Corollary to Putnam's theorem Suppose $T_1$ and $T_2$ are normal operators on Hilbert spaces $\mathcal H_1$ and $\mathcal H_2$, respectively. Putnam showed that if $X$ is an operator satisfying $T_2X=XT_1$, then $T_2^*X=XT_1^*$. 
Suppose $T_1$ and $T_2$ are similar, so that there is some operator $S$ with a two-sided inverse such that $ST_1=T_2S$. How can one show that $T_1$ and $T_2$ are unitarily equivalent?
This result is mentioned in a number of papers, but I can't find a proof.

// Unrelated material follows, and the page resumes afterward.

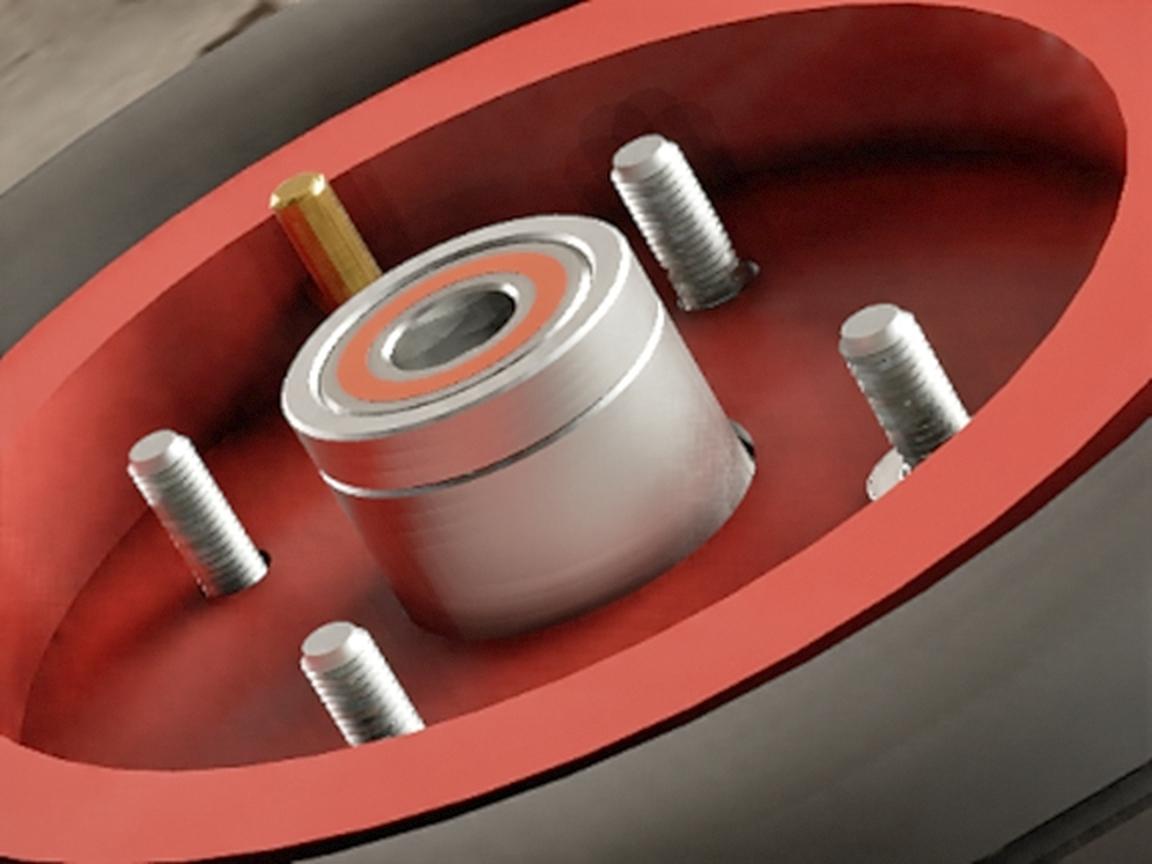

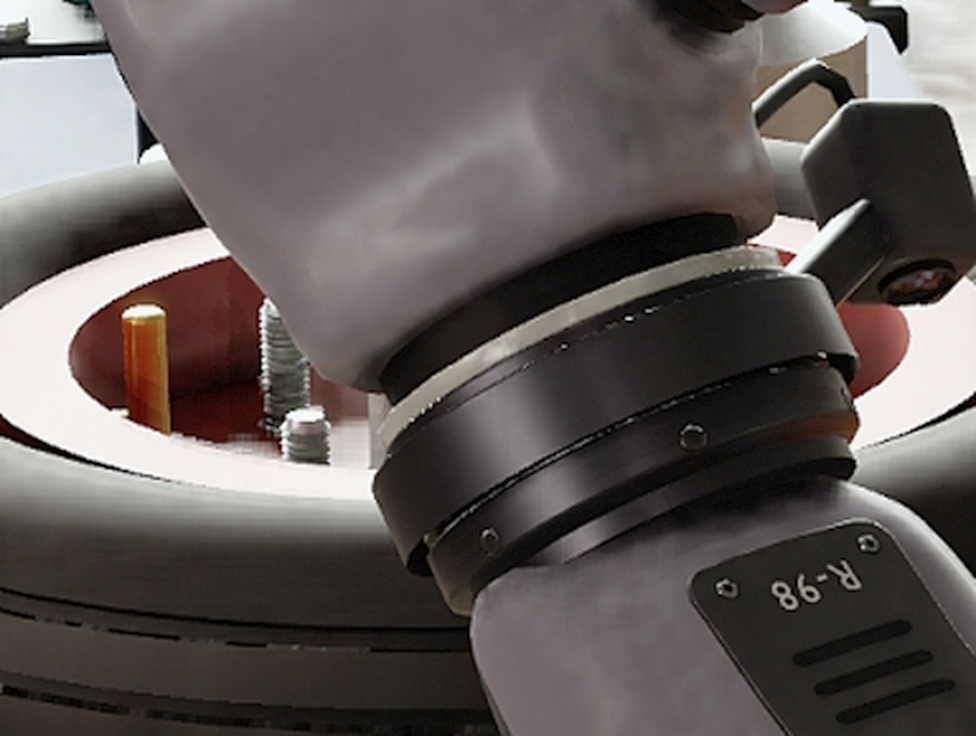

There is a purported proof in the Wikipedia article on Fuglede's theorem (where a correct proof of Putnam's result can be found), but it is obviously erroneous. 
 A: It is fairly straightforward to reduce it to the case $\mathcal{H}_1 = \mathcal{H}_2$ treated in Rudin's theorem 12.36.
Consider the Hilbert space $\mathcal{H} = \mathcal{H}_1 \times \mathcal{H}_2$. A linear operator on $\mathcal{H}$ decomposes
$$L = \begin{pmatrix}\alpha & \beta\\ \gamma & \delta\end{pmatrix},$$
with $\alpha \colon \mathcal{H}_1 \to \mathcal{H}_2$, $\beta \colon \mathcal{H}_2 \to \mathcal{H}_1$, $\gamma\colon \mathcal{H}_1 \to \mathcal{H}_2$ and $\delta \colon \mathcal{H}_2 \to \mathcal{H}_2$. We then have
$$\begin{pmatrix}\alpha & \beta\\ \gamma & \delta\end{pmatrix}^\ast  = \begin{pmatrix}\alpha^\ast & \gamma^\ast\\ \beta^\ast & \delta^\ast\end{pmatrix}.$$
The operators
$$N_1 = \begin{pmatrix} T_1 & 0\\0&0\end{pmatrix};\quad N_2 = \begin{pmatrix}0&0\\ 0&T_2 \end{pmatrix}$$
are then normal, and the invertible operator
$$B = \begin{pmatrix}0&S^\ast\\ S&0\end{pmatrix}$$
satisfies $BN_1 = N_2 B$. Let $S = UP$ be the polar decomposition of $S$. The polar decomposition of $B$ is then
$$B = \begin{pmatrix}0&U^\ast\\ U&0\end{pmatrix} \begin{pmatrix}P&0\\ 0&UPU^\ast\end{pmatrix} = \mathscr{U}\mathscr{P}.$$
By Rudin's theorem 12.36, we have $\mathscr{U}N_1 = N_2 \mathscr{U}$, and that translates to $UT_1 = T_2 U$.

Of course, shortly after I turned the computer off, I saw an even simpler way to reduce the problem to theorem 12.36.
Let $S = UP$ the polar decomposition of $S$, and define $T_3 = U^\ast T U$. Then $T_3 \colon \mathcal{H}_1 \to \mathcal{H}_1$ is normal, and from $ST_1 = T_2 S$ we obtain $U^\ast ST_1 = U^\ast T_2 S = (U^\ast T_2 U)(U^\ast S) = T_3 (U^\ast S)$. The polar decomposition of $U^\ast S = U^\ast U P$ is $U^\ast S = (U^\ast U) P = I\cdot P$, so by 12.36, we have $I\cdot T_1 = T_3\cdot I$, i.e. $T_1 = U^\ast T_2 U \iff UT_1 = T_2 U$.